"One Billion Rising": Wer tanzt, hat keine Angst

One Billion Rising 2018

"One Billion Rising": Wer tanzt, hat keine Angst

  • Tanz-Demonstration in vielen NRW-Städten
  • Protest macht auf Gewalt gegen Frauen und Mädchen aufmerksam
  • Rund 100 Menschen tanzten in Oberhausen

In viele NRW-Städten findet am Mittwoch (14.02.2018) wieder die Kampagne "One Billion Rising" statt. Der getanzte Protest macht auf Gewalt gegen Mädchen und Frauen aufmerksam. Jede und jeder ist eingeladen, auch spontan noch mitzumachen.

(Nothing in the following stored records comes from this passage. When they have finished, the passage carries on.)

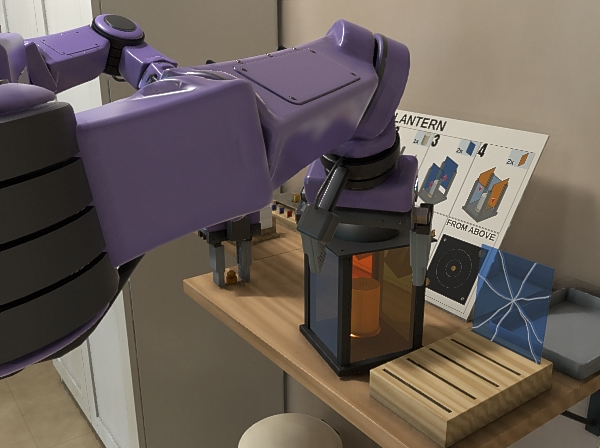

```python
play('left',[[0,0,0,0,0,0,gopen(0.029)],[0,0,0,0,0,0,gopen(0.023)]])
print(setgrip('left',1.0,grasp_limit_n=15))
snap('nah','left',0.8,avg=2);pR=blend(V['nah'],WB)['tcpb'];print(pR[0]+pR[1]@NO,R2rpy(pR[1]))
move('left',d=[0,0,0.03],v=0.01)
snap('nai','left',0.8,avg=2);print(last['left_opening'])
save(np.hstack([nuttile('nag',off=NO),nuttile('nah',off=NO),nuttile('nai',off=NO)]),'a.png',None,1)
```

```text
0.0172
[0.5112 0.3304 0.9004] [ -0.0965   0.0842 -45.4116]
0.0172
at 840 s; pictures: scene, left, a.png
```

Gegen Gewalt: Lachen, Tanzen, Trommeln

Die Aktion "One Billion Rising"  heißt übersetzt "Eine Milliarde steht auf". Auch in Bonn und Oberhausen zeigten Frauen und Männer ihre Solidarität - zur Hymne "Break the Chain" - "Spreng die Ketten".

One Billion Rising 2018: Plakat

Fröhliche Gesichter, ernstes Anliegen: Bei der weltweiten Kampagne "One Billion Rising" gingen am Mittwoch (14.02.2018) unter anderem in Oberhausen Menschen auf die Straße. Auf dem Altmarkt in der Innenstadt versammelten sich rund 100 Engagierte, um gegen Gewalt an Frauen zu demonstrieren.

Fröhliche Gesichter, ernstes Anliegen: Bei der weltweiten Kampagne "One Billion Rising" gingen am Mittwoch (14.02.2018) unter anderem in Oberhausen Menschen auf die Straße. Auf dem Altmarkt in der Innenstadt versammelten sich rund 100 Engagierte, um gegen Gewalt an Frauen zu demonstrieren.

Mitorganisatorin Britta Kostecki von der Oberhausener Gleichstellungsstelle hatte viele Leute zum Mitmachen motiviert. Sie erinnert daran, dass 58 Prozent der Frauen bereits sexuelle Belästigung erlebt hätten. "Knapp die Hälfte dieser Frauen fühlte sich dabei ernsthaft bedroht und hatte Angst um ihre Sicherheit", so Kostecki.

Unter dem Motto "Erhebt euch! Widersetzt euch! Vereinigt euch!" hatten Schüler, Männer und Frauen zuvor einen Tanz einstudiert. Zu dem Lied "Break the Chains" wollen an diesem Tag weltweit Menschen tanzen.

Auch Frauen aus dem Oberhausener Frauenhaus waren auf dem Altmarkt dabei. Einige von ihnen wollten nicht fotografriert werden - aus Angst vor ihren Männern.

Auch einige Flüchtlinge aus Afrika waren bei der Aktion dabei. Tanzlehrer Aettref (r.) hatte mit ihnen zuvor die Schritte eingeübt. "Ich hasse Gewalt gegen Frauen. Am liebsten würde ich jeder von ihnen helfen", so der Oberhausener.

Auf der Bühne sang die junge Sängerin Mariam Touve ein berührendes Lied.

Dann gab es unter blauem Himmel und viel Sonnenschein noch eine fetzige Tanzeinlage.

Auch einige Ensemble-Mitglieder vom Theater Oberhausen waren zur Tanzaktion auf den Platz gekommen. Schauspielerin Ronja Oppelt gab mit einer Kollegin einen Vorgeschmack auf das aktuelle Stück "Männer, die denken."

Geli Schiller tanzte unermüdlich in der ersten Reihe. Die Oberhausenerin hatte sich die Schritte zuvor selbst beigebracht. "Die haben den Tanz ja auf Facebook gepostet."  Die Tanzaktion findet am Mittwoch (14.02.2018) noch in vielen anderen NRW-Städten statt. Unter anderem in Düsseldorf, Köln, Bochum, Gladbeck und Ratingen.

Und auch in Bonn - hier tanzten rund 200 Frauen auf dem Münsterplatz gegen Gewalt.

Globaler Streik gegen Ausbeutung

Jede dritte Frau weltweit war bereits Opfer von Gewalt, wurde geschlagen, zu sexuellem Kontakt gezwungen, vergewaltigt oder in anderer Form misshandelt. "One Billion Rising" ist damit eine Art globaler Streik gegen Ausbeutung und Gewalt.

Doch statt mit Plakaten und lautstarken Forderungen auf die Straße zu gehen, wird dabei aus Protest getanzt. Die Kampagne wurde 2012 von der New Yorker Künstlerin und Feministin Eve Ensler ins Leben gerufen und findet seitdem jährlich statt. "One Billion", also eine Milliarde, bezieht sich auf die von der UN geschätzte Zahl der Frauen, die weltweit Opfer werden.